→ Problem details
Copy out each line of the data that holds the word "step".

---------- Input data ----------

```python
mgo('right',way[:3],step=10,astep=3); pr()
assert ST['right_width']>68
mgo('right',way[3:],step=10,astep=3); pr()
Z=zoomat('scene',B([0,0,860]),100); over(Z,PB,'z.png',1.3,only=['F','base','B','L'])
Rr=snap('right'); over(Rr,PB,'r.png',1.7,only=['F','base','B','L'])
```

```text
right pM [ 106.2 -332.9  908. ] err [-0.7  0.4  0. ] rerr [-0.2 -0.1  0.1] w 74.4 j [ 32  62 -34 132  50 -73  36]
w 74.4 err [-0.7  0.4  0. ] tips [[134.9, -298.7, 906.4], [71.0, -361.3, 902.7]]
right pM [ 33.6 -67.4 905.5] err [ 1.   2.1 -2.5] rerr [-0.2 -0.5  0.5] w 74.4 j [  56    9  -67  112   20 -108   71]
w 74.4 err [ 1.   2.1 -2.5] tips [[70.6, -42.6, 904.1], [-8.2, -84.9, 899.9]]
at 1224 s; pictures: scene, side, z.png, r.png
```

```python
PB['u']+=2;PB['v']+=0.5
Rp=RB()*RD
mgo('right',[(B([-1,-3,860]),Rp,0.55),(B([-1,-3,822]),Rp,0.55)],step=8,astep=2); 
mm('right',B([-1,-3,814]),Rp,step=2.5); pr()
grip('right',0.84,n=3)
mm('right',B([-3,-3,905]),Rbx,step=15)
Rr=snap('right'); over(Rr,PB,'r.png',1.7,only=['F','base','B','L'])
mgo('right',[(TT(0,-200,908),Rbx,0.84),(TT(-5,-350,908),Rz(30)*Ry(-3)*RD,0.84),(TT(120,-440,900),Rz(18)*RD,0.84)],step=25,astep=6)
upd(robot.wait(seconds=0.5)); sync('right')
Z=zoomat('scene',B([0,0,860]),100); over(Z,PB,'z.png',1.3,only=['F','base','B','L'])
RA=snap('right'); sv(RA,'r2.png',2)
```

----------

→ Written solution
mgo('right',way[:3],step=10,astep=3); pr()
mgo('right',way[3:],step=10,astep=3); pr()
mgo('right',[(B([-1,-3,860]),Rp,0.55),(B([-1,-3,822]),Rp,0.55)],step=8,astep=2); 
mm('right',B([-1,-3,814]),Rp,step=2.5); pr()
mm('right',B([-3,-3,905]),Rbx,step=15)
mgo('right',[(TT(0,-200,908),Rbx,0.84),(TT(-5,-350,908),Rz(30)*Ry(-3)*RD,0.84),(TT(120,-440,900),Rz(18)*RD,0.84)],step=25,astep=6)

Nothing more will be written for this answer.